Se isto continuar, o conselho vai pedir a reversão das novas políticas. Ludovica levantou-se. —Prefere que voltemos à cultura onde ninguém assumia consequências por maltratar um cliente? —Prefiro que a empresa não dependa de saber se alguém sente a mudança ou se a representa — respondeu Ferretti com secura.
— Os protocolos existem porque os sentimentos falham. —Protocolos sem consciência são exatamente o que nos trouxe até aqui, Ernesto. Ferretti olhou-a por um longo momento sem responder. Depois pegou no jornal e saiu, deixando a porta aberta.
Nessa tarde, Chiara chegou com uma notícia inquietante. —Senhora Ferrante, alguém filtraram informação interna a um portal de notícias. Publicaram que as reformas estão a causar uma fuga de talento e que vários diretores as consideram um fracasso. —Fuga de talento?
Isso é falso. A rotacão baixou desde que começámos. —Eu sei. Mas a notícia cita fontes internas anónimas.
Alguém está a falar com a imprensa. —Tens ideia de quem possa ter sido? —Não tenho a certeza. Mas a notícia saiu um dia depois da reunião onde o senhor Ferretti questionou os números.
—Não acuses sem provas, Chiara. —Não estou a acusar. Só estou a dizer o que vi. Ludovica pegou no telefone e ligou a Matteo.
—Alguém está a filtrar informações falsas para a imprensa. Precisamos de responder com dados reais, não com acusações. Essa noite, a Sereníssima publicou um comunicado com as cifras reais de rotacão, queixas e clima laboral. O portal foi obrigado a corrigir a notícia no dia seguinte.
Ferretti nunca foi apontado diretamente, mas depois desse episódio, deixou de questionar as reformas em público. Seis meses depois, num centro de convenções em Veneza, a Sereníssima recebia um prémio do Ministério dos Transportes pelo seu compromisso social e liderança humana. A multidão aplaudia enquanto Ludovica subia ao palco. —Tudo começou com um erro, muito doloroso.
Fui julgada pela minha aparência, por não encaixar nas expectativas dos outros. Mas esse erro mostrou-me algo claro: a mudança não começa nos manuais, começa no coração. Olhou para o público onde Matteo a observava com orgulho. —Hoje dedico este reconhecimento a cada pessoa que alguma vez foi ignorada, subestimada ou tratada como se não pertencesse.
Porque todos merecemos um lugar. Todos merecemos respeito. Os aplausos explodiram. Entre o público, Serena Bellini pôs-se de pé com um ramo de flores.
Ludovica, ao vê-la, sorriu. No fim, Serena aproximou-se. —Não vim roubar o protagonismo — disse com a voz trémula. — Só queria agradecer por não me ter fechado a porta.
Estou a trabalhar numa fundação que ensina tratamento inclusivo nas empresas. Se me permite, quero dedicá-la à Sereníssima. Ludovica abraçou-a. —É exatamente o que esperava ouvir um dia.

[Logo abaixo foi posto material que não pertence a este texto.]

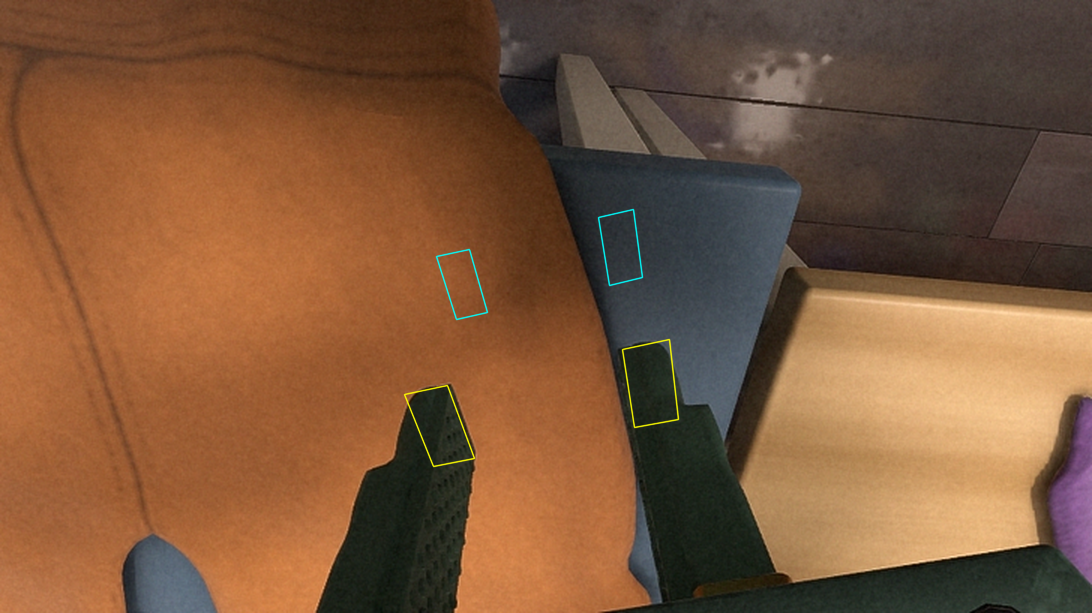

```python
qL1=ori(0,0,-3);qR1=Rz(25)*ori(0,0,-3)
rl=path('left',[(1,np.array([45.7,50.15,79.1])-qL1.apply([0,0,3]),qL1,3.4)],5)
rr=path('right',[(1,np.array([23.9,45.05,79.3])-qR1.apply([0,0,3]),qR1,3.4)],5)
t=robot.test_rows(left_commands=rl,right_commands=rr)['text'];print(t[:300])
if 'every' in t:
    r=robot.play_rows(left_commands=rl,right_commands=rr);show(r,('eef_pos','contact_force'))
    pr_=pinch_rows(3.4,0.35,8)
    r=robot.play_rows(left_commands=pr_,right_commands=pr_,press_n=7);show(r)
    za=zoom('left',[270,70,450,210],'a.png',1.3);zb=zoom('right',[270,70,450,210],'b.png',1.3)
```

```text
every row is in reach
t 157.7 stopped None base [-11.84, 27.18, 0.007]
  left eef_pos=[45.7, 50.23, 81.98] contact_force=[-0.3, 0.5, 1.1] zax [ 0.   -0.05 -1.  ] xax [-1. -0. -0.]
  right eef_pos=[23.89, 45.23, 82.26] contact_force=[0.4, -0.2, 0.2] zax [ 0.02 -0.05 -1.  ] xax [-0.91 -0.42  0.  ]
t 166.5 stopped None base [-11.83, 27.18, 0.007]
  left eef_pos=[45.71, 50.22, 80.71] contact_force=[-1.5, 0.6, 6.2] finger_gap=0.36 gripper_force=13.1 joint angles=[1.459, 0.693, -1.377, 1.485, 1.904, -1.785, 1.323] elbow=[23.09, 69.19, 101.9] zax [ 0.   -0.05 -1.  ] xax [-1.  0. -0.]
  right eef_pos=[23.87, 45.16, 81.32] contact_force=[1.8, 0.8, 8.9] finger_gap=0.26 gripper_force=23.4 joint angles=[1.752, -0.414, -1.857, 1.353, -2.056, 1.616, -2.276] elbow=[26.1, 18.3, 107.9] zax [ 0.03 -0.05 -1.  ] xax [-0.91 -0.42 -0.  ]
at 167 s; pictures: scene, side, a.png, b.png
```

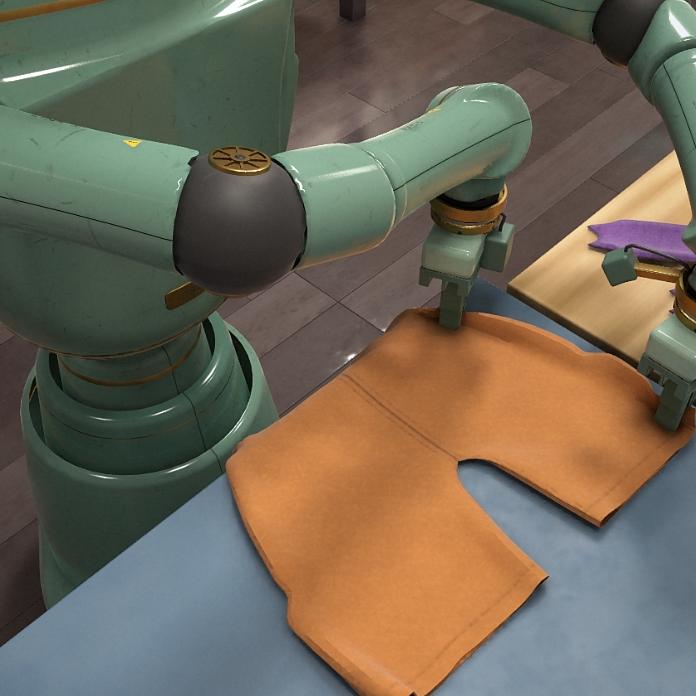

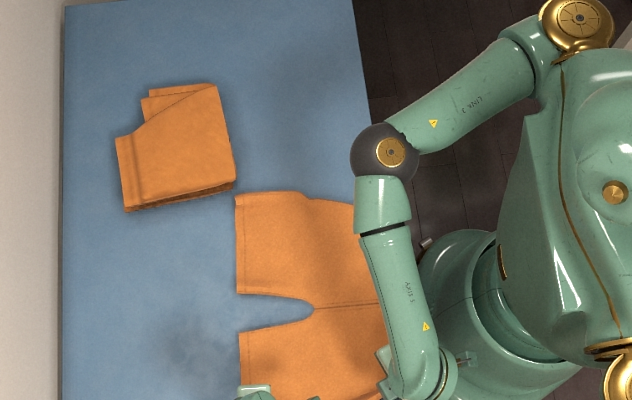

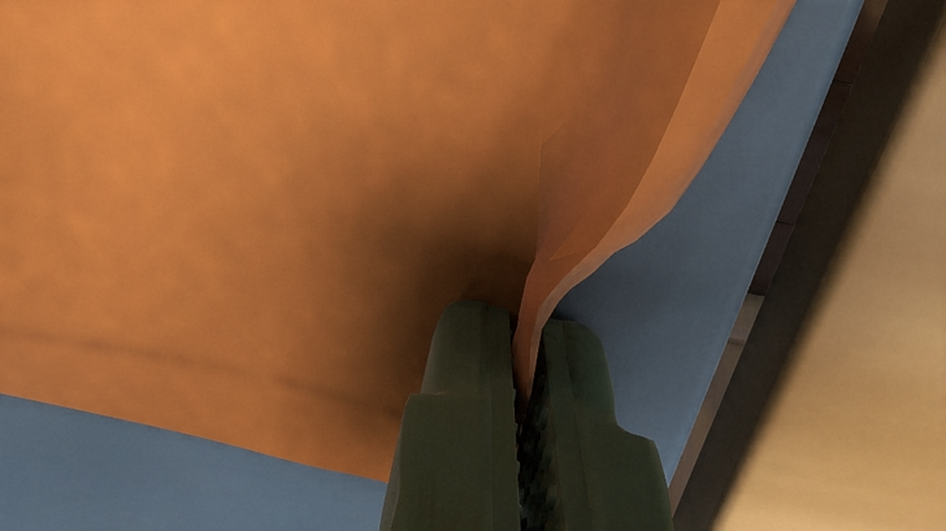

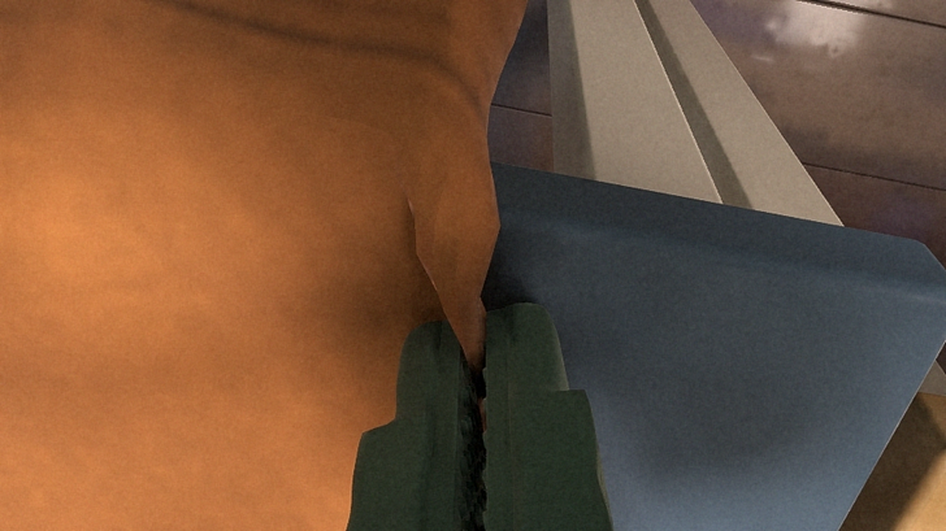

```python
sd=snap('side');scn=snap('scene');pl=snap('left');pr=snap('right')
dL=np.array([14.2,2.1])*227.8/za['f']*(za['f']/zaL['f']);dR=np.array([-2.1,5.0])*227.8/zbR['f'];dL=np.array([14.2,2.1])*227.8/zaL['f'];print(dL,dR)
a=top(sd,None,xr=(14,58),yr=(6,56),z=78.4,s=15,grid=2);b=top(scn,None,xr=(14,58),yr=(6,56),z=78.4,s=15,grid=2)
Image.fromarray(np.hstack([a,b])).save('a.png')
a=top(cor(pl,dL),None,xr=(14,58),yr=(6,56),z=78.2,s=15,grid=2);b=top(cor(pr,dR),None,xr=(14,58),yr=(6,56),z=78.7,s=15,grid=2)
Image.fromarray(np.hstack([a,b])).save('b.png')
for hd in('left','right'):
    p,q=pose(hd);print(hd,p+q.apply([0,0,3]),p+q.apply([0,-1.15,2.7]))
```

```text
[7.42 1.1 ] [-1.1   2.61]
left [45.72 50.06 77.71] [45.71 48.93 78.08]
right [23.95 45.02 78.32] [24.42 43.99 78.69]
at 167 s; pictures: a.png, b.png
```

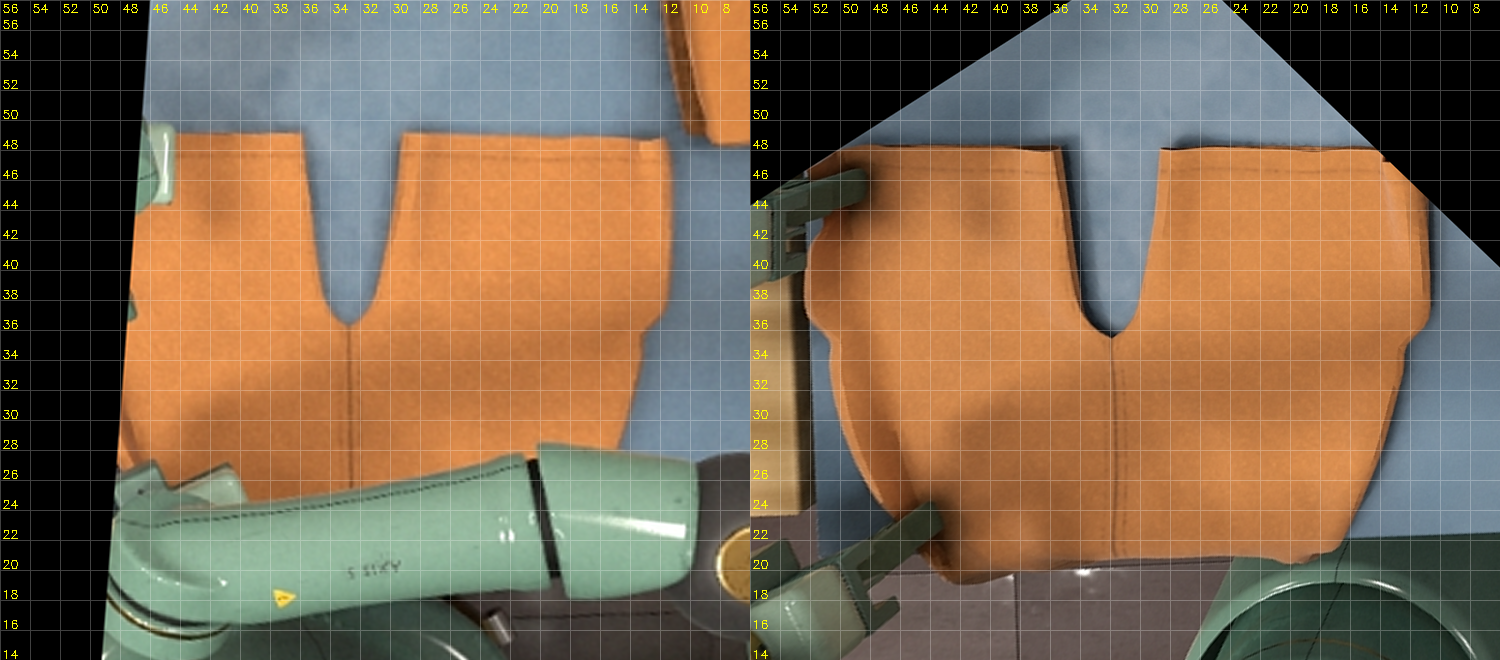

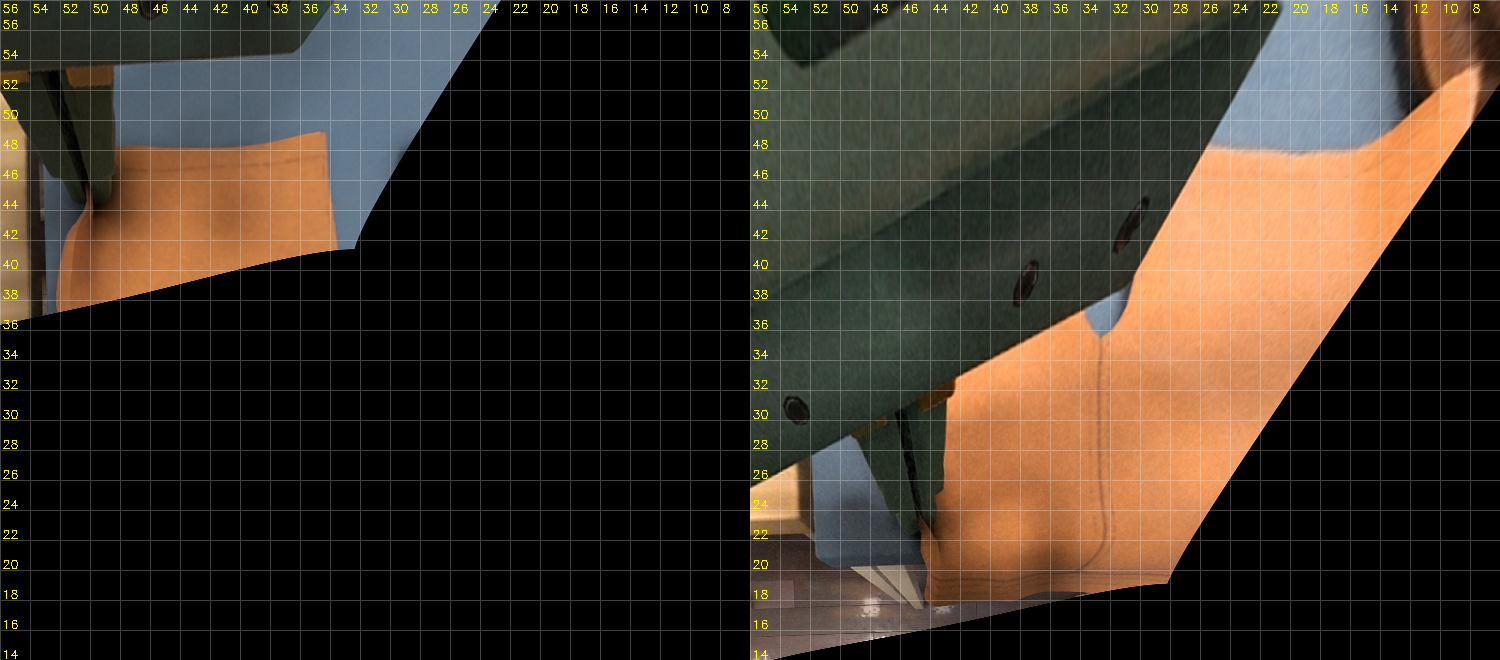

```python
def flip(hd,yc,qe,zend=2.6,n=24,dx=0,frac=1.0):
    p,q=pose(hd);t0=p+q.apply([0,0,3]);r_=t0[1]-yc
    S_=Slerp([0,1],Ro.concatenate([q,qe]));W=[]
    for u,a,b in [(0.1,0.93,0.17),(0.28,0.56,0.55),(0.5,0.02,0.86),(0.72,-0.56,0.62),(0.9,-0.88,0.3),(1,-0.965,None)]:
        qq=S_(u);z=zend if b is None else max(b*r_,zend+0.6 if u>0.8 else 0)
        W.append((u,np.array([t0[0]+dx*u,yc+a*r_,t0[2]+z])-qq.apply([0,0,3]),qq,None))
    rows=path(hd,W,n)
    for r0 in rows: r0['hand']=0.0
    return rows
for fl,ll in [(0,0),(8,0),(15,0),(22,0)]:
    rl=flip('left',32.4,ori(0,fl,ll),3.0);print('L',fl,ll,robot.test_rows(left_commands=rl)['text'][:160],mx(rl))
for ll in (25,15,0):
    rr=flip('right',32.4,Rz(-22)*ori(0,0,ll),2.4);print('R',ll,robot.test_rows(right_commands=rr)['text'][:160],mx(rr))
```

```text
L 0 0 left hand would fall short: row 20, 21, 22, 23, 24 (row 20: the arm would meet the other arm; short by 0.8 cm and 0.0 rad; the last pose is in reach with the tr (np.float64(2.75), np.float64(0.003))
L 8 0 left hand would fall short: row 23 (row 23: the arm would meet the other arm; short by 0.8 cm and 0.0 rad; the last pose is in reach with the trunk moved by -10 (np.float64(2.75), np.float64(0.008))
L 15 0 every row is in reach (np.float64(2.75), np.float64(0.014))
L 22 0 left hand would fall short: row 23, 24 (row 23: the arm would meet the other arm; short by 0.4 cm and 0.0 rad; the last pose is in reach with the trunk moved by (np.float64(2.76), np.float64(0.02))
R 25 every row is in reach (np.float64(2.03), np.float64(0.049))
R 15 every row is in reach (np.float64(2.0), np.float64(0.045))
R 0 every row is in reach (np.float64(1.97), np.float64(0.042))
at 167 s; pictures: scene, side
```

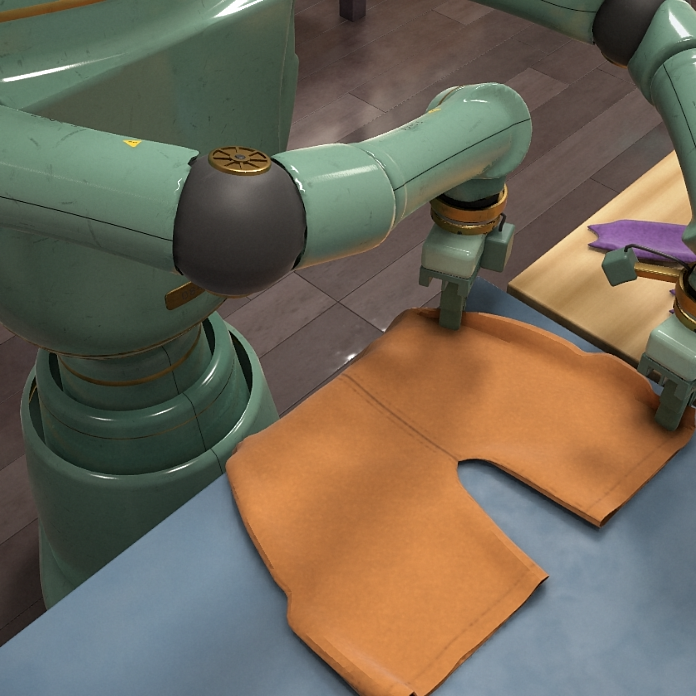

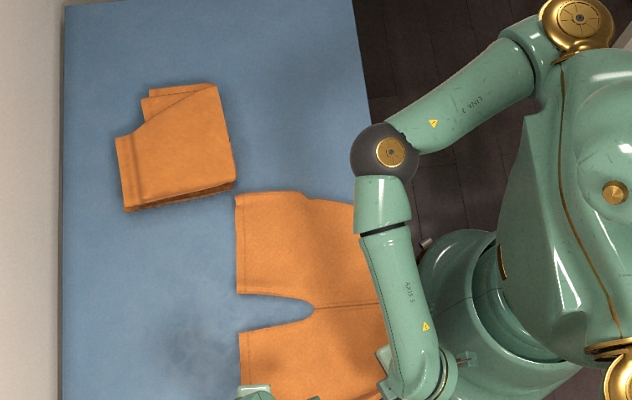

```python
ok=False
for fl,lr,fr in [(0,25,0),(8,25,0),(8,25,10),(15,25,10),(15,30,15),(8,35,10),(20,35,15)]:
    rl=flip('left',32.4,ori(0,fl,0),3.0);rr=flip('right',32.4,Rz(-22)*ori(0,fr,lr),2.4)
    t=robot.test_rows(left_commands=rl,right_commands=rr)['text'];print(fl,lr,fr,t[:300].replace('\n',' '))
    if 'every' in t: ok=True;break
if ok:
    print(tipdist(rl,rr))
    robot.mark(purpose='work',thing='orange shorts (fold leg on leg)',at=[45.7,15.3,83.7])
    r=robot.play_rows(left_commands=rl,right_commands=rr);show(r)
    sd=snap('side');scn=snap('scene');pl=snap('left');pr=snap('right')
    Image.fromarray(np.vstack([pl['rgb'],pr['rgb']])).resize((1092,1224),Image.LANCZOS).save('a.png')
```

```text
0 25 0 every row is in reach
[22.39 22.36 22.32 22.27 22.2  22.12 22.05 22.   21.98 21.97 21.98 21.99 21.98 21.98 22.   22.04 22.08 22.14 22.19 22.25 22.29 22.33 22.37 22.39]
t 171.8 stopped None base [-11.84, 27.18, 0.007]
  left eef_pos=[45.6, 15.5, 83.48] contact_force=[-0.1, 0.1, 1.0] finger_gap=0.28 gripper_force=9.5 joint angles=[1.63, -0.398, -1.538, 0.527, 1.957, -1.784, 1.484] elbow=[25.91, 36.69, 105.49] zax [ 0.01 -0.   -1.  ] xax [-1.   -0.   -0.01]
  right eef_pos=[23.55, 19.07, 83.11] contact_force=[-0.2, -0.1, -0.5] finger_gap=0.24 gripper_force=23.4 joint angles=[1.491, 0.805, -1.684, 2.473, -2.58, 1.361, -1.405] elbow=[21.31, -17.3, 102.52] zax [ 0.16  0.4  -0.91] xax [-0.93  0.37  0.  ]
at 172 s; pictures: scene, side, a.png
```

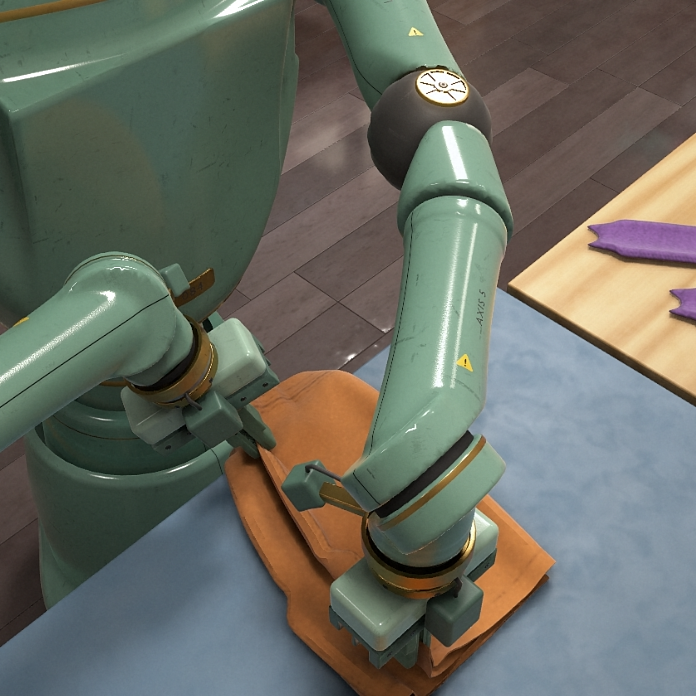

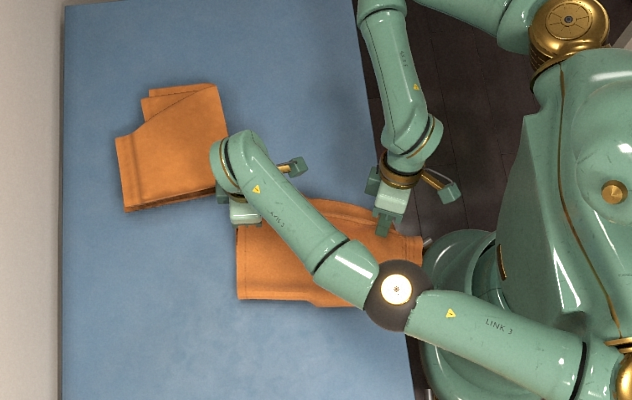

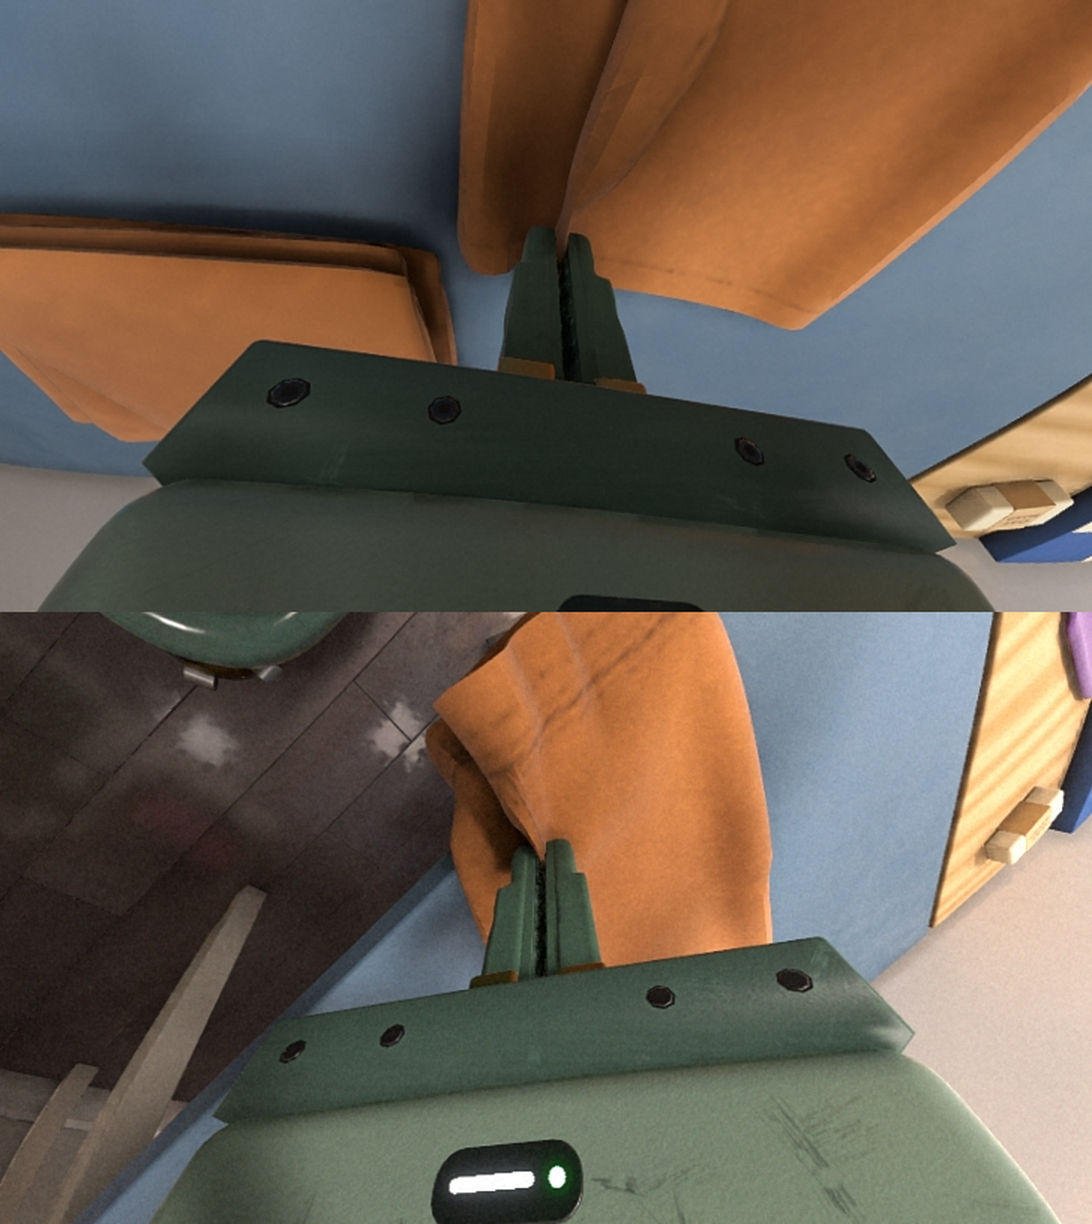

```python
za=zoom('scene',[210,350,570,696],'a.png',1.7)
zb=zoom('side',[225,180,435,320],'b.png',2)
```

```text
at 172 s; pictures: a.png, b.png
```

Estou orgulhosa de ti, Serena. Matteo aproximou-se e, ao vê-las juntas, comentou em voz baixa:
—Olha o que conseguiste. Não mudaste apenas uma empresa. Mudaste almas.
—Não o fiz sozinha. Todos ajudaram. Enquanto o carro se afastava do centro de convenções, sob um céu limpo sobre Veneza, Ludovica apoiou a cabeça no vidro. —Achas que aprendemos?
— perguntou ela. —Aprendemos que o respeito não custa nada, mas a sua ausência destrói tudo. —E que — acrescentou ela, — o voo mais importante não é o que nos leva longe. É o que nos ensina quem somos.
Matteo sorriu e acelerou em direção a casa. Lá atrás, um avião da Sereníssima levantava voo no horizonte. Ludovica olhou para ele e murmurou para si mesma:
—Voa alto.
Mas nunca te esqueças de onde descolaste.